Operatives of terror groups “are planting IEDs and bombs on the roads in the refugee camp and in the city, in a civilian environment. This poses a threat to the security forces who use the roads in counterterrorism activities and to innocent people who also use them,” the IDF said in a statement.
The IDF said that since the early hours of Monday, troops had questioned over 300 Palestinian suspects, though only 30 of them were taken in for additional questioning.

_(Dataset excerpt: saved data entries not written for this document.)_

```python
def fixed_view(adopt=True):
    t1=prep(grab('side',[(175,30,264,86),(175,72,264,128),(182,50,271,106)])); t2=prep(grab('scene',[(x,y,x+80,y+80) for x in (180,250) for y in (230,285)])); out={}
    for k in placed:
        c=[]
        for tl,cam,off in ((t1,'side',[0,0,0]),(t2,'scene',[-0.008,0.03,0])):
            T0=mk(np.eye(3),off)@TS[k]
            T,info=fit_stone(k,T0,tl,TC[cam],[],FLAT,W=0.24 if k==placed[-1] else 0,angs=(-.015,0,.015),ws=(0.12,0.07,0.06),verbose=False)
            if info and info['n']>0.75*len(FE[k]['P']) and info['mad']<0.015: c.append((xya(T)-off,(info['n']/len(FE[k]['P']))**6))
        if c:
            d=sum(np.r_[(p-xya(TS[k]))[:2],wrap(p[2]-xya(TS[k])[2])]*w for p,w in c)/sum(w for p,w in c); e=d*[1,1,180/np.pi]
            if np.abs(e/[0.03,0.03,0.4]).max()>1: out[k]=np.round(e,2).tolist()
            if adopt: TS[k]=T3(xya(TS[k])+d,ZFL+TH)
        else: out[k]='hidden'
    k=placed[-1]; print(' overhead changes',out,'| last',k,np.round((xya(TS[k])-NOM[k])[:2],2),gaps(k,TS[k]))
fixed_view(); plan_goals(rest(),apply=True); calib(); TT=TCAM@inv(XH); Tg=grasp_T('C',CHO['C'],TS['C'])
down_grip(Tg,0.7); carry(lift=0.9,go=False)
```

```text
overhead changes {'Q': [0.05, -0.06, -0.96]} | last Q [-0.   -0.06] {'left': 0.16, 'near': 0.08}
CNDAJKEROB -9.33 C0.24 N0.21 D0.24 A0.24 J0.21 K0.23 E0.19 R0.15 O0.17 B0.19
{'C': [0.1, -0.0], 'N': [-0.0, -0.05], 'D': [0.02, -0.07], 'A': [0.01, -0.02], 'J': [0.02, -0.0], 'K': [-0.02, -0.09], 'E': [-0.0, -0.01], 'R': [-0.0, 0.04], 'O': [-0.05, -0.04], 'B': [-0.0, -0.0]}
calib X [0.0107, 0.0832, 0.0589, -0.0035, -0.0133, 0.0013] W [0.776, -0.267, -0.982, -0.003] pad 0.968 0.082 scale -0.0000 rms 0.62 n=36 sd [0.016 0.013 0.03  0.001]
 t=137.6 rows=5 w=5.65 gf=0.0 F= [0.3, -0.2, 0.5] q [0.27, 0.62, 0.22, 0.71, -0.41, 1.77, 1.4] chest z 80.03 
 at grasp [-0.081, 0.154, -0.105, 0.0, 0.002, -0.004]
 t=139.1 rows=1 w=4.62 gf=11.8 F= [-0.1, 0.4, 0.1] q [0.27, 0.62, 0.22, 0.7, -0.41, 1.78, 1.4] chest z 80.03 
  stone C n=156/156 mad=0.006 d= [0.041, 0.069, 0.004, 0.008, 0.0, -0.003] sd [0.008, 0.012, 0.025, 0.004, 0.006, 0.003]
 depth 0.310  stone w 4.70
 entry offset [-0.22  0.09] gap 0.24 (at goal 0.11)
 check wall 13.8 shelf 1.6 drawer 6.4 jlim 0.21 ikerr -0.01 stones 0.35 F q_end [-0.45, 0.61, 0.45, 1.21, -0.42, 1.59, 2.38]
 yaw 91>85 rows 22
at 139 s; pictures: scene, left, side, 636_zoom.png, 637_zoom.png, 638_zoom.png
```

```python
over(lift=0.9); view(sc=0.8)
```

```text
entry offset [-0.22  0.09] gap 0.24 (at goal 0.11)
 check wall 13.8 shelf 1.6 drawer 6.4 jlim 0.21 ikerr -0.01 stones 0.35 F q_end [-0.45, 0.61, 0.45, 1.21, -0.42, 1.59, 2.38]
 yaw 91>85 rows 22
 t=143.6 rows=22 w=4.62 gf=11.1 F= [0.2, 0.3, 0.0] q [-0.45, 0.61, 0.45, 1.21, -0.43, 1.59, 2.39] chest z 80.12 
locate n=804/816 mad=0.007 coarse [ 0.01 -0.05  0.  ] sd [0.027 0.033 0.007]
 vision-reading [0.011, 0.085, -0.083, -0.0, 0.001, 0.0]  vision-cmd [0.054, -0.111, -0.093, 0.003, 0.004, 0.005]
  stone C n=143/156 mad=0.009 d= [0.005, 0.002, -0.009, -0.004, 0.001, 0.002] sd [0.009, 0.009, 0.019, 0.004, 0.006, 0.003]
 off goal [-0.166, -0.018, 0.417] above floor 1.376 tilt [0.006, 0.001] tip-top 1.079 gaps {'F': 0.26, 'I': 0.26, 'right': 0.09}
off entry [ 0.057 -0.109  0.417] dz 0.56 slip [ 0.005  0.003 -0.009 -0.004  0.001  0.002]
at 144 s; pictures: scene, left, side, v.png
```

The military operation began shortly after 1 a.m. on Monday with a series of airstrikes against multiple targets in the city, including a joint war room shared by various armed groups in the city.
Throughout the campaign, the IDF said, troops located and demolished at least eight weapon storage sites, six explosives labs with hundreds of primed devices, three war rooms used by Palestinian gunmen to observe Israeli forces, and other “terror infrastructure.” The IDF said it had also seized 24 assault rifles, 8 handguns and dozens of bullets.
Troops also carried out some 20 drone strikes against various targets in the refugee camp.
“Troops are finding [explosive] labs, weaponry, and demolishing them… the goal is to prevent the refugee camp from becoming an industrial lab for weapons, and to enable us more freedom of action in the refugee camp,” Hagari said.
“We’ll need to do this even after this operation. It will provide us with freedom of action to carry out operations in the future,” he added.
Internally, the military has referred to the operation by name, calling it “Bayit Vagan,” literally Home and Garden, a reference to Jenin’s biblical name, and the term has been used by Netanyahu as well. But the IDF Spokesperson’s Unit has insisted that the operation has no official name.
The military appeared to be downplaying the scale of the campaign by not giving it a name. Hagari has called it a “brigade-level raid.”
For weeks, there was speculation about a major Israeli military operation in the West Bank, following a string of shooting attacks and intense resistance to IDF raids in Palestinian cities.
The northern West Bank, and especially the city of Jenin and its environs, has long been considered by the IDF as a hotbed of terrorism, highlighted by a string of attacks in early 2022, many of which were carried out by residents of the area.
According to the IDF, since last year, some 50 shooting attacks were carried out by residents of the area, and 19 wanted Palestinians escaped to Jenin to seek refuge there from Israeli forces.
Tensions between Israelis and Palestinians have been high across the West Bank for the past year and a half, with the military carrying out near-nightly raids, amid a series of deadly Palestinian terror attacks.
Since the beginning of this year, Palestinian attacks in Israel and the West Bank have killed 24 people.
According to a tally by The Times of Israel, 147 West Bank Palestinians have been killed during that time — most of them during clashes with security forces or while carrying out attacks, but some were uninvolved civilians and others were killed under unclear circumstances.